Jakarta, FORTUNE - Merek-merek mewah mulai menurunkan harga mereka untuk menarik kembali pembeli berpenghasilan menengah. Langkah ini diambil oleh perusahaan seperti Burberry dan Yves Saint Lauren. Tujuannya untuk menarik 330 juta orang yang menghabiskan kurang dari US$ 2.180 per tahun untuk pakaian, tas tangan, dan perhiasan kelas atas, tetapi menyumbang lebih dari setengah dari semua pembelian Barang Mewah.
Menurut laporan The Wall Street Journal (WSJ) pada Minggu, 21 Juli, pembeli kaya yang menghabiskan lebih dari €20.000 per tahun atau sekitar US$21.775 hanya menyumbang 10 persen dari pembelian barang mewah. Namun, sebagian besar pertumbuhan sektor ini berasal dari "pembeli aspiratif," terutama di Asia.

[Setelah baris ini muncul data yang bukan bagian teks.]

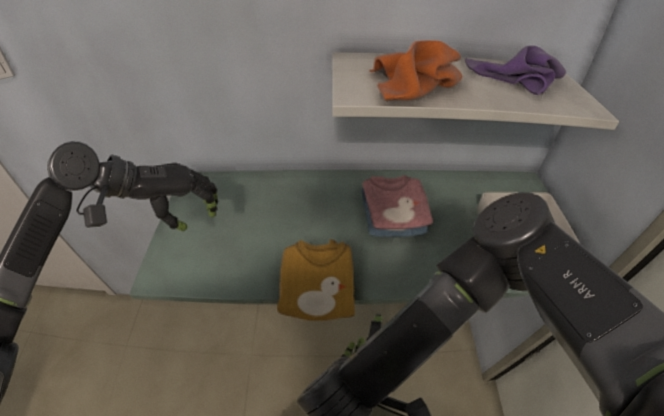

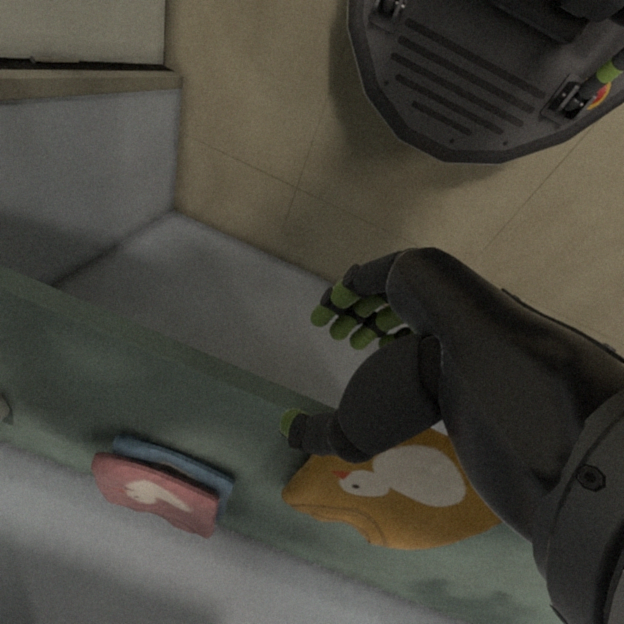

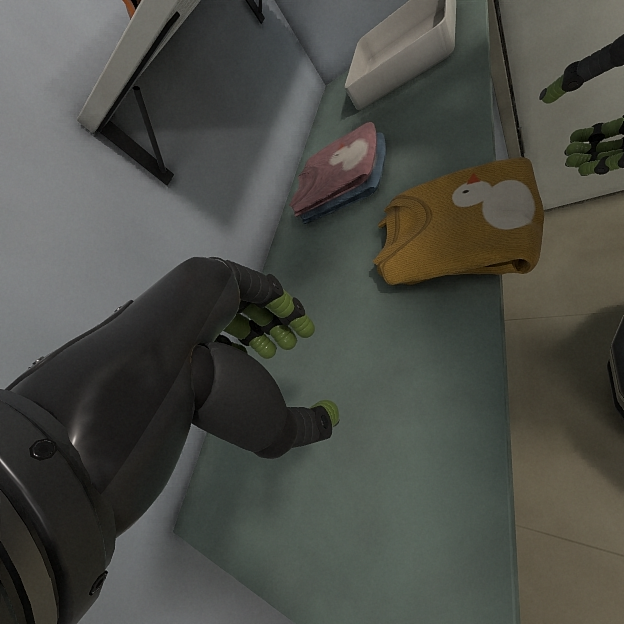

Konsumen inilah yang kini merasa terjepit di dua pasar mewah terbesar di dunia, Cina dan Amerika Serikat (AS). Laporan terbaru menunjukkan bahwa konsumen di Cina fokus pada pelunasan hutang dan pembelian proyek manajemen kekayaan saat pemerintah mencoba meyakinkan mereka untuk berbelanja.
"Penurunan tahunan dalam pertumbuhan tabungan berlebih belum diterjemahkan menjadi peningkatan konsumsi," kata Tommy Xie, kepala penelitian Cina di OCBC Bank, dalam sebuah catatan, menurut laporan Reuters. Dia menambahkan, peningkatan konsumsi mungkin terkait dengan rumah tangga yang mengurangi hutang dengan melunasi pinjaman lebih awal dan mengalihkan simpanan ke produk manajemen kekayaan.
Pergeseran selera barang mewah
Data dari Bank of America menunjukkan bahwa konsumen yang berpenghasilan kurang dari US$50.000 per tahun — yang memiliki selera akan barang mewah selama pandemi — telah mengurangi pengeluaran mereka secara tajam.
Menurut WSJ, masalah sektor mewah "sebagian disebabkan oleh diri sendiri," karena merek-merek telah menaikkan harga ke titik di mana banyak pembeli kelas menengah tidak mampu membelinya. Misalnya, Burberry mengeluarkan tas tangan yang rata-rata harganya 58 persen lebih mahal daripada model lamanya, sehingga mengusir pelanggan tradisional tanpa melihat lebih banyak pengeluaran dari pembeli kaya.
Sementara itu, PYMNTS melaporkan bahwa konsumen kaya menuntut merek untuk berinovasi agar sesuai dengan tren yang semakin meningkat menuju personalisasi. Misalnya, LVMH memiliki bisnis Selective Retailing yang menyediakan "pengalaman berbelanja yang dipersonalisasi sesuai dengan aspirasi individu," yang berdampak menaikkan pendapatan merek hingga 11 persen pertumbuhan terbesar dari semua segmen perusahaan.
"Data PYMNTS Intelligence menunjukkan bahwa konsumen kaya semakin menghargai pengalaman daripada kepemilikan material, mencari pertemuan unik dan berkesan yang sesuai dengan minat pribadi mereka," tulis PYMNTS.
Merek mewah merespons dengan menawarkan acara eksklusif, layanan khusus, dan pengalaman perjalanan yang dipersonalisasi yang dirancang untuk memenuhi selera individu klien mereka. Langkah ini menunjukkan bahwa meskipun pasar mewah menghadapi tantangan, merek-merek besar tetap berusaha untuk beradaptasi dengan kebutuhan konsumen yang berubah, dengan harapan dapat menarik kembali pelanggan setia dan menarik lebih banyak pembeli baru.